The fake electors memo that former Trump adviser Roger Stone was caught on camera dictating to an assistant in November 2020 was first sent to Michael Flynn, Mediaite has learned.
“Those of us around at the time understood that the memo was being written to General Flynn,” a source told Mediaite. “Roger bragged about trying to get it into the hands of others such as Trump and [Rudy] Guiliani.”
The video of Stone, which was captured by Danish filmmaker Christoffer Guldbrandsen for his documentary A Storm Foretold and aired by MSNBC’s Ari Melber this week, shows the Republican political operative on November 5, days before the presidential election was called for Joe Biden, laying out the plan to install fake electors in an effort to steal the election for Trump.

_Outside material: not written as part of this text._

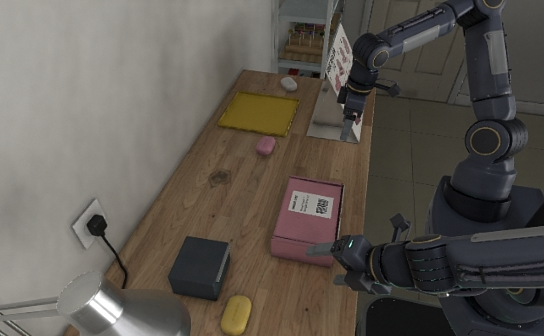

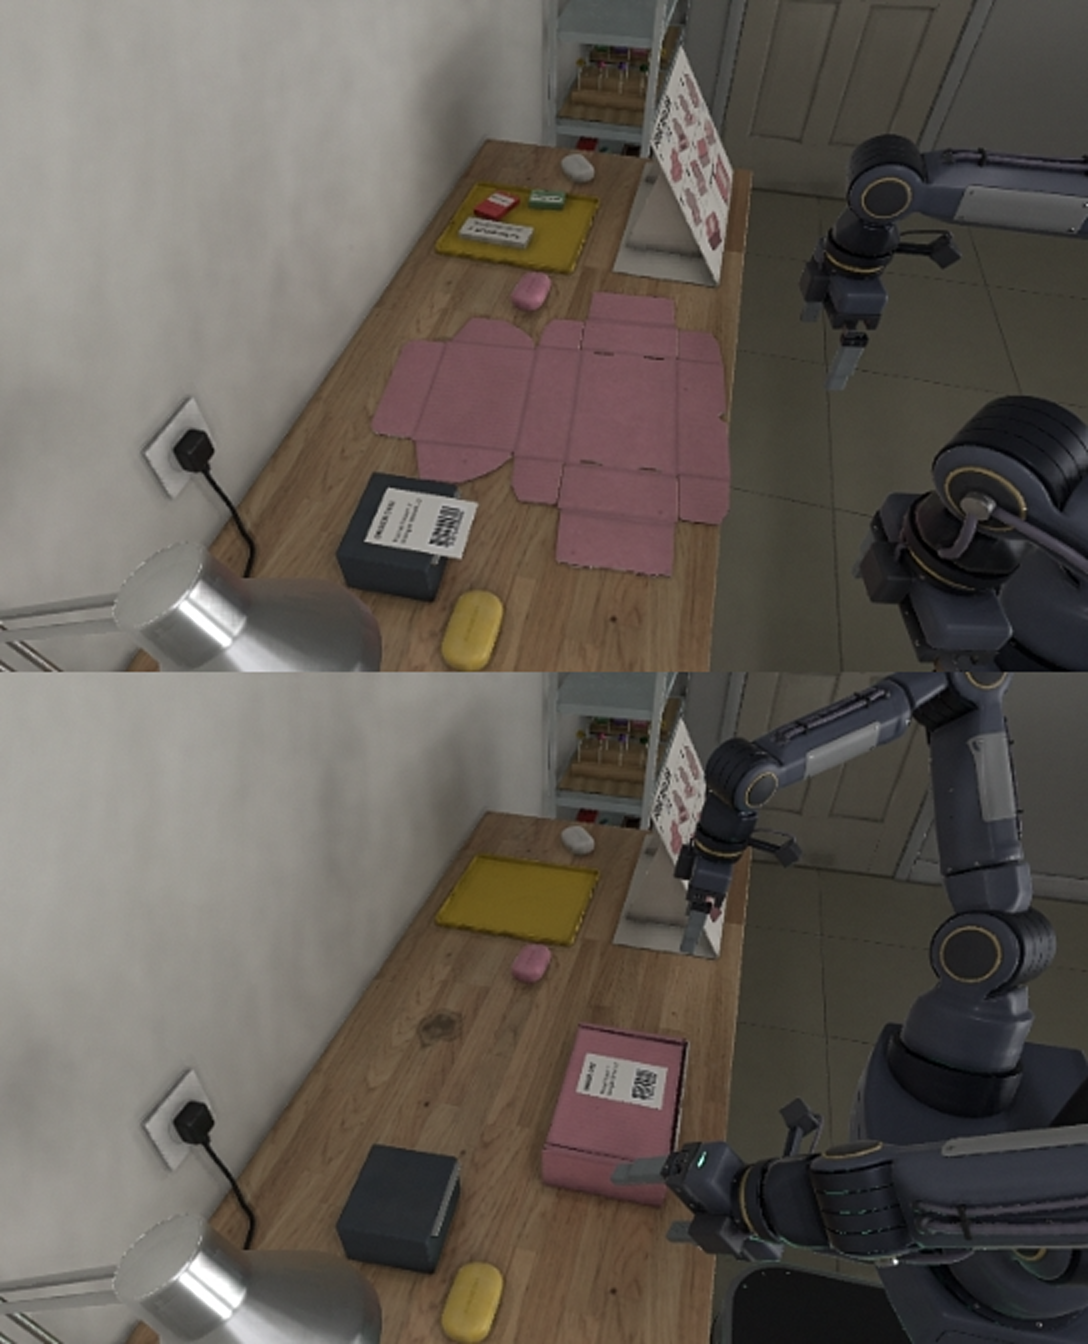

The revelation that Stone was hatching the fake electors plot before the election was even called shows the extent to which the Trump campaign and its allies went to overturn Biden’s victory, a wide-ranging scheme that now lies at the heart of two criminal indictments of the former president.

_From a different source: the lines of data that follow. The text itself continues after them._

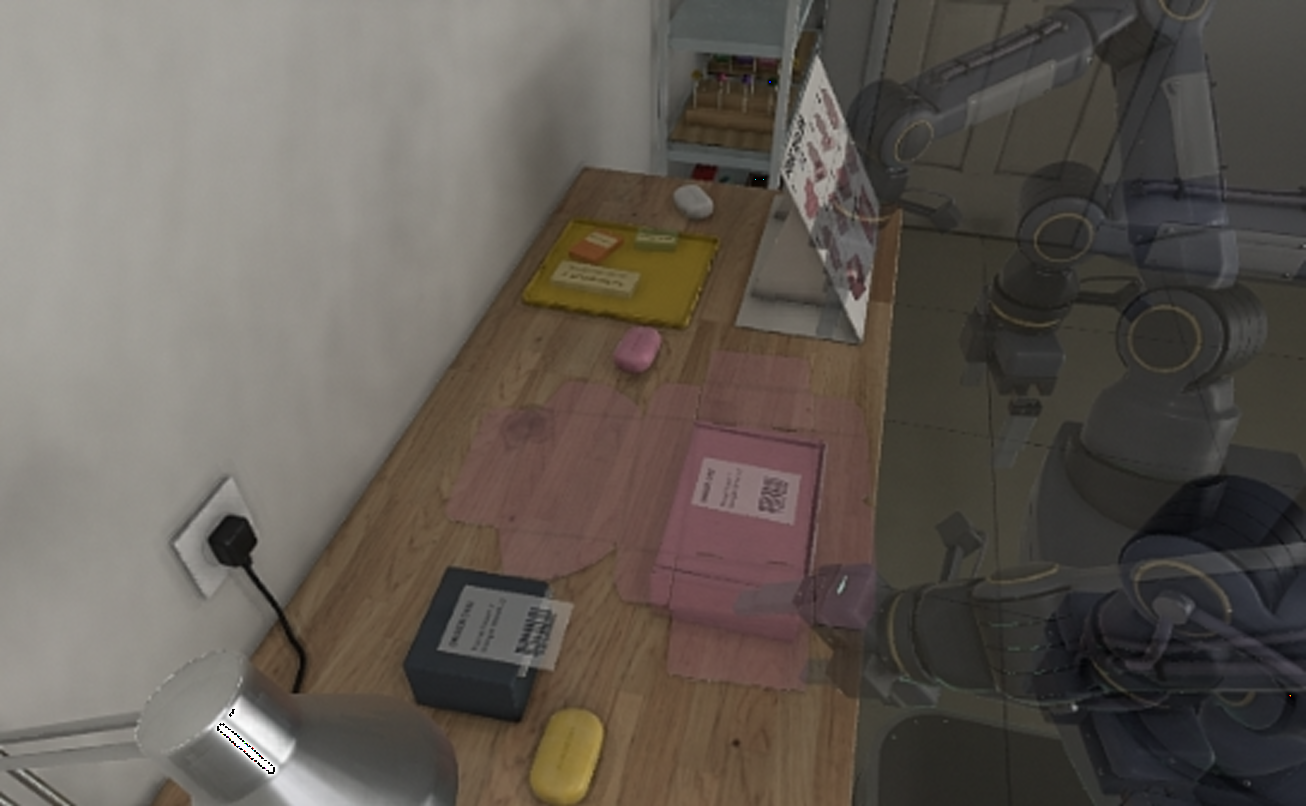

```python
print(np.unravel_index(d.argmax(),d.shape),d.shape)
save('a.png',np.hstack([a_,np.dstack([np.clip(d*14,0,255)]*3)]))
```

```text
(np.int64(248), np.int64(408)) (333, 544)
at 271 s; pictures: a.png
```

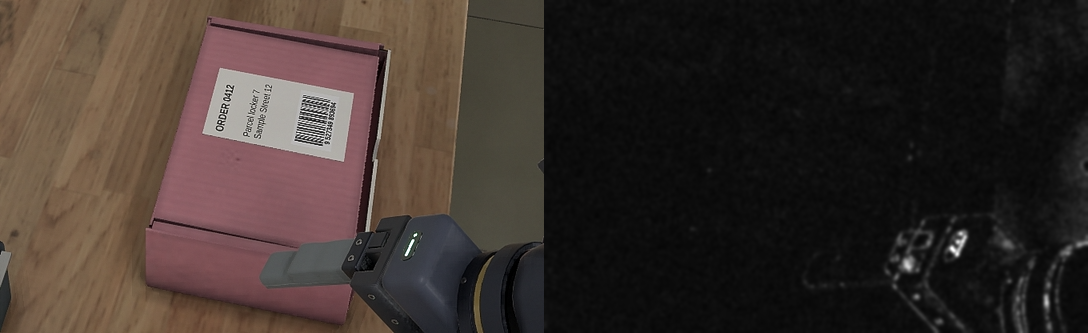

Stone sought to get his plan as close to Trump as he could, and started with Flynn, a retired lieutenant general who served as national security adviser (briefly) under Trump and later pleaded guilty for making false statements to the FBI as part of the Russia investigation.
By November 2020, Flynn was part of Trump’s inner circle working to overturn the election, according to a source close to the documentary.
He was also one of the more aggressive proponents of the stolen election crusade. In the days, weeks and months that followed the Stone memo, Flynn proposed extreme remedies to Trump’s loss, even proposing in one interview that Trump use the military to “re-run” the election in swing states he lost. His calls for martial law prompted one prominent Republican to call for Flynn to face a court martial for incitement to insurrection — weeks before the Jan. 6 riot.
Flynn did not respond to multiple requests for comment.
“Roger wrote the memo for Flynn because they both believed that the election was stolen and were angry about it,” a source told Mediaite. “They believed they could change the outcome. They were creating a plan. They spoke regularly on the phone then.”
“Everyone at that time thought the election was stolen,” the source said. “They were trying to figure out what to do. Everyone was angry and calling everyone else trying to figure out what to do. They were coordinating a plan to stop Biden from taking office.”
The video, which was filmed for Guldbrandsen’s A Storm Foretold, a documentary following Trump and his allies’ attempts to overturn the election, an effort that culminated in the deadly riot at the U.S. Capitol on January 6, shows Stone dictating a plan to an aide.
“Although state officials in all 50 states must ultimately certify the results of the voting in their state,” Stone said, “the final decision as to who the state legislatures authorize be sent to the Electoral College is a decision made solely by the legislature.”
“Any legislative body may decide on the basis of overwhelming evidence of fraud, to send electors to the Electoral College who accurately reflect the president’s legitimate victory in their state, which was illegally denied him through fraud,” he added.
Stone, according to the source, took it upon himself to write the memo.
“He hoped to ingratiate himself with Trump,” they explained. A few months earlier, Stone faced 40 months in prison after he was convicted on a slew of charges in the Russia investigation, including lying to Congress and witness tampering. Trump commuted his sentence, but in November 2020, he had yet to receive a full pardon, which Trump granted him before the end of his term.
The scribe typing feverishly in the video of Stone is his associate Enrique Alejandro de la Torre, an associate of Stone who testified before the Jan. 6 committee and pleaded the fifth. De la Torre did not give a comment for this piece.
Another source close to A Storm Foretold told Mediaite that Stone went on to send his memo out to “the 47 members of the F.O.S (Friends of Stone) chat group and candidates for the Stop the Steal committee.” The encrypted group chat boasted members like Oath Keepers founder Stewart Rhodes, who was found guilty of seditious conspiracy for his role in the Capitol riots.
A source explained the private chat was a way for Stone, who was under a court gag order at the time, to communicate.
“F.O.S. was set up when Roger was gagged and this was a way for him to communicate with prominent people,” the source alleged. “The people that were in that chat were curated for a reason. The fact that a day before he says ‘fuck the voting, get to violence’ and then he sends this memo. He is calculated.”
Roger Stone responded to these claims in a statement to Mediaite: “If you have any actual evidence that any of this is true, please provide it and I will be happy to comment. I strongly suggest you ask your sources for documentation. These assertions are categorically false.”
When asked who he sent the memo to, Stone did not respond.
A source close to the documentary drew a direct line from the Stone memo through to the chaos that followed in the months after the 2020 election, which ultimately erupted in violence on Jan. 6.
“This memo, the Roger Stone manifesto, started all of this,” they said. “It was posted to a group of leaders of violent organizations, Proud Boys, Oath Keepers, 1st Amendment Praetorian, a disgraced NYPD cop. This memo was the kickoff to the events that followed.”